Al fatto che le Regioni non possano spendere più di quanto hanno fatto nel 2004, togliendo l’1,4 %, si aggiunge l’assenza di programmazione del sistema formativo che ha creato il cosiddetto “Imbuto formativo”: per i molti laureati in medicina non ci sono e non ci sono state abbastanza borse di specializzazioni. Il risultato? Pochissimi giovani medici e malpagati.

 


Interessante, a tal proposito, è conoscere a che punto siamo con l’accesso ai corsi di formazione specialistica in medicina generale


 

Un’emergenza che tende ad aumentare

 

Il dato che più preoccupa riguarda, senza dubbio, la carenza dei Medici di Medicina Generale. Gli italiani, secondo Il Sole 24Ore, contano 3-4mila sedi vacanti su 40mila e le carenze, purtroppo, non riguardano solo i piccoli centri ma anche grandi città come Milano e Firenze. Almeno 1,5 milioni di italiani sono senza il proprio medico di fiducia e alcuni sono costretti ad appoggiarsi a studi che hanno già raggiunto il tetto massimo di assistiti. Oltre alla perdita dei medici per fuga e abbandono del camice bianco, si aggiungono anche i pensionamenti: ne sono previsti 35.200 entro il 2027.

 

La pandemia, però, ha reso il Sistema consapevole e nel Piano nazionale di ripresa e resilienza si stanziano le risorse per aggiungere 900 borse in più per formarsi in medicina generale per i prossimi tre anni.

 


Ma il PNRR, da solo, non può bastare. Serve una riforma più radicale.


 

L’annoso problema si è incrementato dopo la pandemia, ma già prima il Sistema era in crisi. Stando ai dati Anaao, ad esempio, nel 2012 1,7 medici ogni 1.000 abitanti facevano registrare un calo di 3.401 medici. Una carenza destinata a diventare pari a 6.200 medici e 2mila dirigenti sanitari in meno nel 2018 rispetto al 2009, l’anno di maggiore dotazione del Ssn. Sono 9mila i laureati in Medicina ogni anno che rimangono nel limbo, in attesa di poter entrare nel Servizio Sanitario Nazionale tramite specializzazione o Corso di Medicina Generale.

 

In Italia si registrano 22 milioni di accessi in Pronto Soccorso ogni anno, a fronte di una carenza di circa 4mila medici di pronto soccorso. Dall’inizio del 2022, 100 medici al mese lasciano il Ssn che – in termini di pronto soccorso, equivale alla chiusura di 4-5 pronto soccorso ogni mese. A fronte di questa fuga degli operatori, però i servizi di emergenza-urgenza restano aperti e operativi senza alcuna differenza e di conseguenza il sistema arranca e i pazienti in emergenza-urgenza rischiano di rimanere inascoltati.
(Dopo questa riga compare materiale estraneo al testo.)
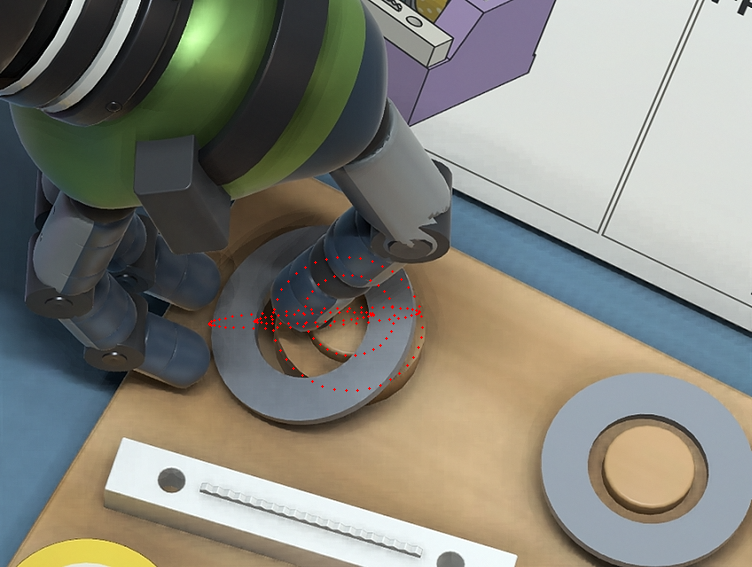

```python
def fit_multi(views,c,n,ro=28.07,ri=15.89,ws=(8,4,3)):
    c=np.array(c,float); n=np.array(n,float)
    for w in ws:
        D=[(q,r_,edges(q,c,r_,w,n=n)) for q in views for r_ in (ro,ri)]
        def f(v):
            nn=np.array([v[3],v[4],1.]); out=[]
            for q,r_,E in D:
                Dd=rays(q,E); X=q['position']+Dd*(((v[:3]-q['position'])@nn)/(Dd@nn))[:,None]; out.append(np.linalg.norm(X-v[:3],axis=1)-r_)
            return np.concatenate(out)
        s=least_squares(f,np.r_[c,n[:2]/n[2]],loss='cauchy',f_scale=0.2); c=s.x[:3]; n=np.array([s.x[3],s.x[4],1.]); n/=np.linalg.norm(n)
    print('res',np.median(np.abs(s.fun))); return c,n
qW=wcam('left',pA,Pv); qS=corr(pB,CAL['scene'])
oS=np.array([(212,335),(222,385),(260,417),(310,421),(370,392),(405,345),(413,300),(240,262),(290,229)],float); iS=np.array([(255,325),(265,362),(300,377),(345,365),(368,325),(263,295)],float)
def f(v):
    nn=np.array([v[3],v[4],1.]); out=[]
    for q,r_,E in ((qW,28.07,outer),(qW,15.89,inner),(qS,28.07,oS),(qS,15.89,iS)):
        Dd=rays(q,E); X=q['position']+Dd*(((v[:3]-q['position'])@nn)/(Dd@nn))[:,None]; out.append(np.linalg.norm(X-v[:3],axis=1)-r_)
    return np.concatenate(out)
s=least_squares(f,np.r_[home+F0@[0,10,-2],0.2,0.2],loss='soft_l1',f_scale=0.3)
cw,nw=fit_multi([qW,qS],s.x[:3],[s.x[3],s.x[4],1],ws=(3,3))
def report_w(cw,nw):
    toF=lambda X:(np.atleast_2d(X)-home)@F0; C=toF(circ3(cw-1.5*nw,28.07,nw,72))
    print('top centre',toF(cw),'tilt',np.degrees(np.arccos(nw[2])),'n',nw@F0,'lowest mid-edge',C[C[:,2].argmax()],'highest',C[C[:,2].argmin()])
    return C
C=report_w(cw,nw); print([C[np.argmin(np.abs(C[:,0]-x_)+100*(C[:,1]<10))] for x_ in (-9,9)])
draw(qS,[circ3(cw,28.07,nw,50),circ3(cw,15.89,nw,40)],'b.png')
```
Ma non soltanto per questo: il cittadino, a volte, non ha altro da fare se non rivolgersi ai presidi di emergenza-urgenza perché non ha come riferimento i Medici di Medicina Generale.

 

Porre rimedio a questa situazione con una riforma del Ssn

 

Secondo gli esperti, il cambio di passo in Italia si potrebbe avere con una riforma che modifichi radicalmente il Sistema Sanitario Nazionale, senza però spersonalizzarlo. Il primo passo potrebbe essere quello di pensare la sanità più territoriale e vicino al cittadino e meno ospedaliera. Certamente un aiuto può venire dal PNRR, ma non la soluzione che, invece, dovrebbe guardare a incrementare la soddisfazione dei medici e limitare le sofferenze ospedaliere: il boarding al pronto soccorso, le lunghe liste d’attesa per le visite e nei reparti, le lungaggini degli interventi chirurgici non-urgenti, ecc..

 

Tutto questo, però, non è realizzabile se le attività formative non rispettano lo standard omogeneo a livello nazionale e se i contratti degli Specializzandi continuano ad essere carenti sotto molti aspetti. Inoltre, vanno rimodulati i contratti di formazione che continuano ad essere in numero minore rispetto ai candidati, i quali decidono di rinunciare a eventuali posti perché poco attrattivi e poco inclini alle loro aspirazioni.

 

Avviare un tavolo di lavoro sul tema e ascoltare la voce di chi vive in prima persona questa situazione potrebbe essere un buon inizio, nel frattempo medici e specializzandi devono essere resi edotti e consapevoli delle loro opportunità e dei loro diritti, ma ancor di più delle tutele a loro disposizione in un Sistema che, al momento, non risulta essere il migliore per loro.